Deleon’s 19-year-old brother and former TCC student Joseph Meyers is another foster child Amber adopted.
“For any child that has just been taken away from their family or their regular life, simply adjusting to a completely new pattern will make it incredibly difficult to focus on anything,” he said. “When it’s rigorous academic studies, that’s just another hurdle to pass through.”
Though the Texas Department of Family and Protective Services grants a free college tuition waiver for public institutions in Texas to children who meet a lengthy qualification list and aged out of the foster care system, few students take advantage of the opportunity.
“I was in care for three years, and evidently that’s not enough, so I don’t get free tuition. I have to pay for myself,” he said. “It’s tough. It’s definitely not fair. My foster brother got free tuition because he was in foster care for like two weeks longer than me.”
Joseph enrolled at TCC at 16 and dropped out of school but plans to enroll in a university soon. Even though he will receive free tuition when he returns, he knows it won’t be cheap.
“Tuition is only one of the costs associated with college. You also have to worry about housing, meals, and textbooks are often more expensive than the classes themselves,” he said. “It often comes out simply, even with free tuition, just too much to balance.”
A 2011 University of Chicago Chapin Hall Center for Children evaluation of former foster youth reports grim statistics. By age 19, only 66 percent of women and 58 percent of men had graduated from high school or received a GED, and by age 23 or 24, only 37 percent of females and 26 percent of males had completed at least one year of college.
Those familiar with the foster system believe the low education rates stem from not only lacking resources but from lacking support.
Amber Meyers referred to Maslow’s hierarchy of needs with foster children when explaining the low success rates.
“How can we expect kids to function at the top of the triangle where critical thinking and creative problem-solving happen whenever the very bottom of safety and security are not there because they don’t know what’s going to happen?” she said. “So they start college and then flounder unless you really have a champion by your side, and it’s hard to find a champion.”
She added that many foster children are born into generational poverty and have a different way of thinking as an additional reason.

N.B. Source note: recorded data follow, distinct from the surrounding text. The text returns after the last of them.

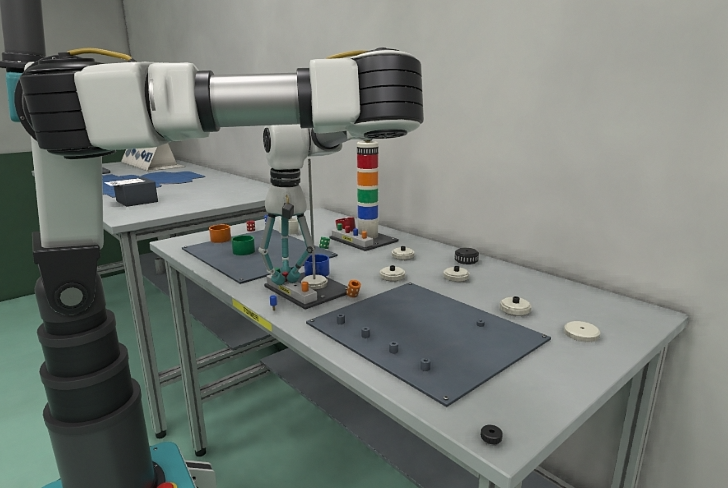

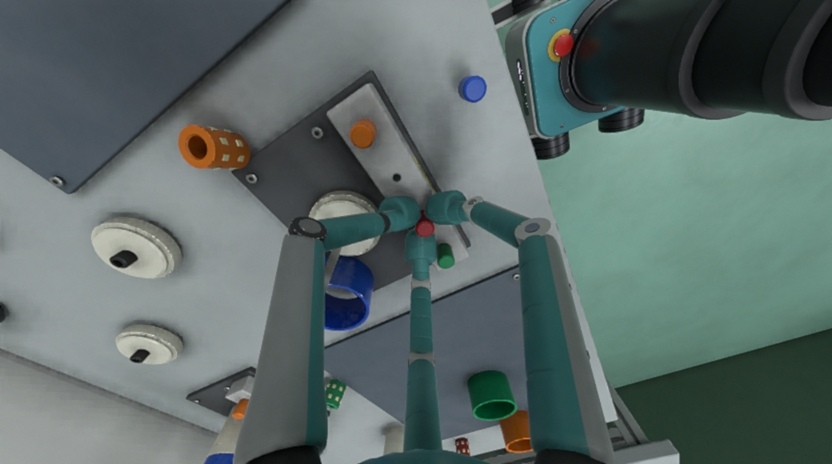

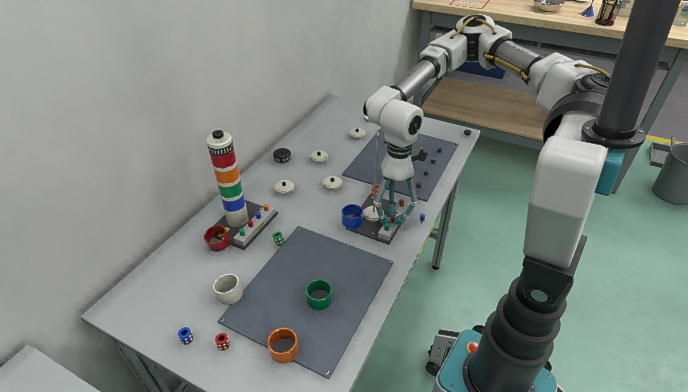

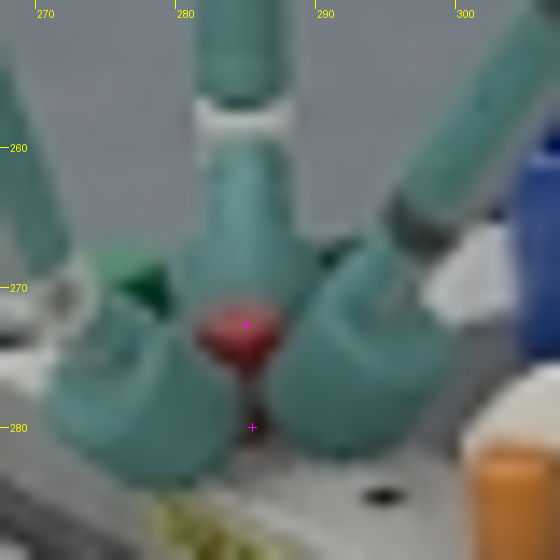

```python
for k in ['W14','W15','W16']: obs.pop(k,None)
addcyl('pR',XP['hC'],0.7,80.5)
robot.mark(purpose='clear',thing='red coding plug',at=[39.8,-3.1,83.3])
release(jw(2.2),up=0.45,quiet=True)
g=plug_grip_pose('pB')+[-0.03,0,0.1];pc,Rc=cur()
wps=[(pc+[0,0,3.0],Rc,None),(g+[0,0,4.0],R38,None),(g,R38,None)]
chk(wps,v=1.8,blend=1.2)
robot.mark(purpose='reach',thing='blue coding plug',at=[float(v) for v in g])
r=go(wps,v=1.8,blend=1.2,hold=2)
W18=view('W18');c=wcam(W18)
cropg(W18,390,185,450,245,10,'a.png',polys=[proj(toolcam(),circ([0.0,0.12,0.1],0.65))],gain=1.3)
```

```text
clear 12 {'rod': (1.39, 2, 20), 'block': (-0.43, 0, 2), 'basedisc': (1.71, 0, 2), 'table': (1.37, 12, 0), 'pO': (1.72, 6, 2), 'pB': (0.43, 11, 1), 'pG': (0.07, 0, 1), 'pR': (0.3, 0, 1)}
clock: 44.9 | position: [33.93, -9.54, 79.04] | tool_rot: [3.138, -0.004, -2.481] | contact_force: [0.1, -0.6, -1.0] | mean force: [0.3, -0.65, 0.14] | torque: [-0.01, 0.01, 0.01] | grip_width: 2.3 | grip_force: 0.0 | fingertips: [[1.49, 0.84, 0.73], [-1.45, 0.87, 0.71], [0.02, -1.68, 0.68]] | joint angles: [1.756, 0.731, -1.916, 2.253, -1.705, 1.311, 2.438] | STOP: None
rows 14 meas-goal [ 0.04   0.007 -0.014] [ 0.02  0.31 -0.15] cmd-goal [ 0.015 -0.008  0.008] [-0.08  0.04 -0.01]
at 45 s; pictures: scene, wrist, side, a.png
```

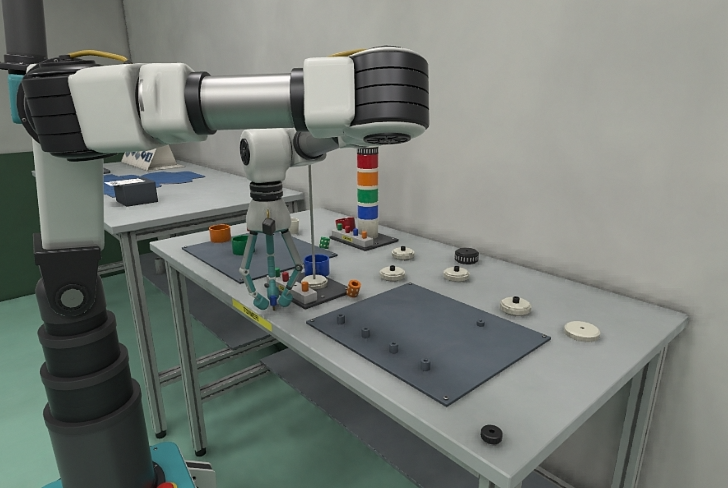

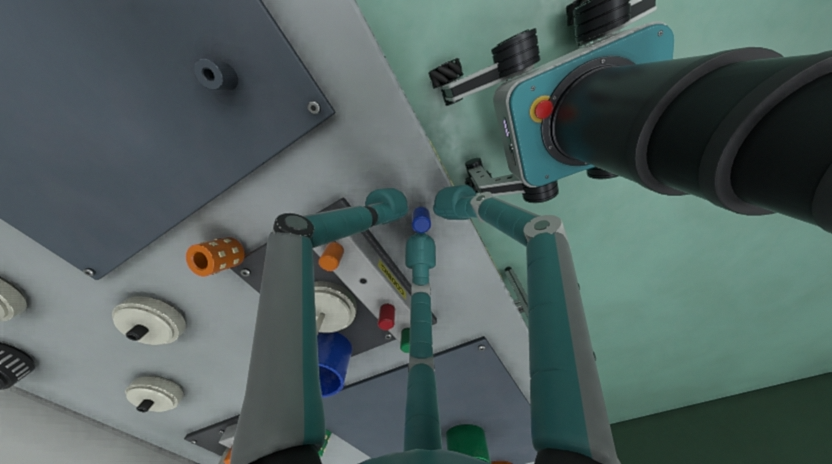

“When you’ve never been anything but poor, their mindset is different. They’re only concerned with now because when you truly have no control over anything in your life such as, ‘Am I going to get fired?’ ‘Is Dad going to lose his job?’ there’s no reason to plan for the future,” she said. “Trying to convince somebody like that that it’s worth it to spend four or five or even six years in working in college, they’ll just say ‘Screw it!’ and go to work.”
The foster children who age out of the system with the drive to succeed and the support to fuel them to reach their goals, do succeed.
Deleon plans to major in psychology and hopes to be a social worker or counselor.
“I want to help people go through what I went through and to get past it,” she said. “I want to know why my brain functions the way it does and why I feel the way I feel. I just want to know everything!”
Barton, who is currently the assistant manager of a hotel and has a 7-year-old daughter, said she was grateful for Amber Meyers’ encouragement.
“I know I hate school and am a bad student,” she said, laughing. “In the beginning, [Meyers] said, ‘You have to go to school. You have to.’ I know I’m lucky and had a positive experience. If I didn’t have my family’s support during my divorce or when I went to school and when I wasn’t in school, I wouldn’t be the person I am right now.”